От туманов тоже вытягиваются и темнеют встречные лица: стрелочники, люди в длинных шинелях, – словно весь перрон – серые, вялые складки шинелей. Голодным, сжавшимся взором провожают они поезда. Локомотивы, сгибая шеи, рвутся в туман, и туман рвется на них. Пассажиры у насыпей валят сосны, пилят и колют их – это когда локомотивы останавливаются. Чугунное чрево накаляется вновь – и паровоз долго бьется в вагоны, сталкивая их с примерзших рельсов. Иногда нужно воду (на станциях водокачки опустошены другими поездами), тогда в тендеры валят снег. Солдаты, женщины, кондуктора далекой цепью вытягиваются в туман и передают ведра со снегом.

Однажды, ночью, передавали воду в тендер с реки подле моста. Далеко в кустах (возможно, что шуршали не кусты, а снега) начали обстрел поезда, и кто-то кричал:

– Сдавайсь, перебьем иначе…

Кинув ведра, люди поползли, падая (подъем вдруг обледенел), бежали к вагонам, и женщина, прерывая голос, – точно били ее, – кликала ребенка. Машинист – он принимал и лил в тендер воду – тоже откинул ведро и откуда-то из угла, где ящик с ключами и гайками, выволок на тендер пулемет. Солдаты, хлопая рукавицами, ложились с винтовками между колес вагона, приглашая пассажиров уйти в поезд.

Профессор долго не может заснуть.

Утром (опять – разве объяснишь эти дни) он долго смотрит в потемневшие голодные лица. Конечно, они провожают ежеминутно, ежечасно, ежедневно. Слез и воплей не хватит на такие морозные туманы, вьюги и снега – лица у них как плакаты.

– Аргонавты! – говорит Дава-Дорчжи на слова профессора.

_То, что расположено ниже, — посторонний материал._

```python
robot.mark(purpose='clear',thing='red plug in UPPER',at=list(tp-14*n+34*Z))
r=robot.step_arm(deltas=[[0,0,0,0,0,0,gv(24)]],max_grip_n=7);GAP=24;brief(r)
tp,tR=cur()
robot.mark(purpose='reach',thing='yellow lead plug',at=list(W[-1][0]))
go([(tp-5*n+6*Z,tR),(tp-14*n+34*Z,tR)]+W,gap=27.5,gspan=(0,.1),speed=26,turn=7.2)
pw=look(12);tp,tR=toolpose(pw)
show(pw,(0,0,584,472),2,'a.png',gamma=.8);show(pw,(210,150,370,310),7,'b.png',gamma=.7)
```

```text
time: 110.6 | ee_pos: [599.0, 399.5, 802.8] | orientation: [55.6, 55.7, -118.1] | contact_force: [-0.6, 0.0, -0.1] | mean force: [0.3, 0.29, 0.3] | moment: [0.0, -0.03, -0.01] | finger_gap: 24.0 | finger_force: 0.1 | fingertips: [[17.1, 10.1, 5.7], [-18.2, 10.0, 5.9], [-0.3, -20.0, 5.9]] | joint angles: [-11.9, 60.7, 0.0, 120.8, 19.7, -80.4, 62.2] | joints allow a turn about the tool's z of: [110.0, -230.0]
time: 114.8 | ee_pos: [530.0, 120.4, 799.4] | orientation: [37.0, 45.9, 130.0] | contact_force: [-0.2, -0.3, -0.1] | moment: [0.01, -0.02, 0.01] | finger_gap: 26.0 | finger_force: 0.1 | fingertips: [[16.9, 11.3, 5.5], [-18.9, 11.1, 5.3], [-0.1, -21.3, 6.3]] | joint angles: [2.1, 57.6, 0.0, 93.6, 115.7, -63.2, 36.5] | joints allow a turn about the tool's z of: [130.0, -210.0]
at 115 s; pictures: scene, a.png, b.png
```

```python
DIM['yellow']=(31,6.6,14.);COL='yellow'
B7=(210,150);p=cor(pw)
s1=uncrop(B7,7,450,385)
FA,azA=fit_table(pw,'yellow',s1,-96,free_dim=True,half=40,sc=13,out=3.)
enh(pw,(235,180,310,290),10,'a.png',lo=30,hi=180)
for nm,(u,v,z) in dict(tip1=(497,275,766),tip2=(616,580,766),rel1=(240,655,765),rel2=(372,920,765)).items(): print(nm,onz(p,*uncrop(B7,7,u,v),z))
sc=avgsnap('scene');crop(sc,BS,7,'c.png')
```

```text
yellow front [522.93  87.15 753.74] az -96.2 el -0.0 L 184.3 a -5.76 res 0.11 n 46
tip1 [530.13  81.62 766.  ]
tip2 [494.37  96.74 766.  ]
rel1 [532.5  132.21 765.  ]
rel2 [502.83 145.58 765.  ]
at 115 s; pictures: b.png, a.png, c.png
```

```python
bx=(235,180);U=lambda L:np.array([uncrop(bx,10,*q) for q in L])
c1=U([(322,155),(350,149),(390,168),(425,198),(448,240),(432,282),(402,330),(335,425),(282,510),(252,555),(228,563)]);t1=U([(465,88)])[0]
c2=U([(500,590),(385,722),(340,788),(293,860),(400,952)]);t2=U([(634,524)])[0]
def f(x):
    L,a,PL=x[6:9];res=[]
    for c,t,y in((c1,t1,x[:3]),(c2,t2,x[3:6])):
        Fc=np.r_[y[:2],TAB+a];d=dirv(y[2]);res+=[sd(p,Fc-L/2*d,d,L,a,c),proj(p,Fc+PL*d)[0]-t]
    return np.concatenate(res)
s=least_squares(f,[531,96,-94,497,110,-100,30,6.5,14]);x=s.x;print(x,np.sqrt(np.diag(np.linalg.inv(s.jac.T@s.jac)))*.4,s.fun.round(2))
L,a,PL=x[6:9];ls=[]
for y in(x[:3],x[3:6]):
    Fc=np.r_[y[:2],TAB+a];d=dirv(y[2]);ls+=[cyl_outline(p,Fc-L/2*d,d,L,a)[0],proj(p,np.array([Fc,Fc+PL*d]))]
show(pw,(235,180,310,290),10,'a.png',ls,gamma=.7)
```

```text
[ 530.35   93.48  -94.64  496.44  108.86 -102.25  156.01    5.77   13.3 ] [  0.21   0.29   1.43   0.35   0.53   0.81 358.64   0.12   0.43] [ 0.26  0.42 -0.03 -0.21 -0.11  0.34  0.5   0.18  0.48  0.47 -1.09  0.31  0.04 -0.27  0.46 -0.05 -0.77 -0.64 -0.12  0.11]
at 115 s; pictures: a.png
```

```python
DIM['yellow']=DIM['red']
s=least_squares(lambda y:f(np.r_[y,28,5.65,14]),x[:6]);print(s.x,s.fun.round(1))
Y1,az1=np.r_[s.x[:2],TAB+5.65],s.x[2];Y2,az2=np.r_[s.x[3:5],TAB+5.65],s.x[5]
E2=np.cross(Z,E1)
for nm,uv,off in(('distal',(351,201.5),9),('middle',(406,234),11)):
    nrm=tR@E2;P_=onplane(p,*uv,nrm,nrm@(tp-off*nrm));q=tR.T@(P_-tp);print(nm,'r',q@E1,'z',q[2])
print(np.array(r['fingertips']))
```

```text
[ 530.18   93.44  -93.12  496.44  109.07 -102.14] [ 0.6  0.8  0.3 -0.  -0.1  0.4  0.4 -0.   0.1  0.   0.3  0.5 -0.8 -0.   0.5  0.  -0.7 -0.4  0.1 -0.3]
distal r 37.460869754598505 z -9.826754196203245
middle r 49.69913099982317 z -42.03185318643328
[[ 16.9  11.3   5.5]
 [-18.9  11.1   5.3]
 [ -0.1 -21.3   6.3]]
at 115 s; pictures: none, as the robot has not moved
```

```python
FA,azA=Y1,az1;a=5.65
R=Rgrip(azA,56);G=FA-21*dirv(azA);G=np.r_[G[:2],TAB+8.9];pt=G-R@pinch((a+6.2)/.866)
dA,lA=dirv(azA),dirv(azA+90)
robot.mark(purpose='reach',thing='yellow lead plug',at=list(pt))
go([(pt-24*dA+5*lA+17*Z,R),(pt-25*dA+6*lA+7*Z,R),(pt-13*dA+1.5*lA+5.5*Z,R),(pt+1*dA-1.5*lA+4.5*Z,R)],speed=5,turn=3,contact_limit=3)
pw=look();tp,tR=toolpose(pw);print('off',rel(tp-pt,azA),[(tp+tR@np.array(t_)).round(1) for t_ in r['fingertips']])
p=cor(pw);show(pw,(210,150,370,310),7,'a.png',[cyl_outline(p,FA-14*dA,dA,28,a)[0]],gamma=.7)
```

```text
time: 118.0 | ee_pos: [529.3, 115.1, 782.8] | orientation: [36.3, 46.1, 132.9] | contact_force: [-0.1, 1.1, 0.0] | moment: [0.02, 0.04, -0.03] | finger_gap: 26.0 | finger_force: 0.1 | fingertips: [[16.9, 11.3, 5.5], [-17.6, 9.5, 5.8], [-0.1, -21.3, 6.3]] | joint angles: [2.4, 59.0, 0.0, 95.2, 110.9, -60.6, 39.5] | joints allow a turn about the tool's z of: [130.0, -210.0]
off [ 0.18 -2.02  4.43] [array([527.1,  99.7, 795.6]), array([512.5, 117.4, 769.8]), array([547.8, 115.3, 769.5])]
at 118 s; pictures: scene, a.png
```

И гыген, точно намеренно, рассказывает о раскопках близ города Калгана, у скалы, именуемой "Верблюжьей Пятой". Он приводит легенду о брате Чингисхана, Хасаре, и говорит, вспомнив туманы:

– Ясно, здесь не шел Чингисхан на Русь… Тогда бы не было таких туманов. Все сырые места он очищал человечьей кровью… припомните Туркестан, профессор.

Иногда в теплушку входят люди в тулупах поверх кожаных курток. Они проверяют мандаты. В бумагу они смотрят плохо, а так поверх голов куда-то, словно по запаху знают – те ли и туда ли едут. Птицы в перелетах, наверное, такие же. И глаза у них забагровевшие от ветров и необычайно расширенные ноздри.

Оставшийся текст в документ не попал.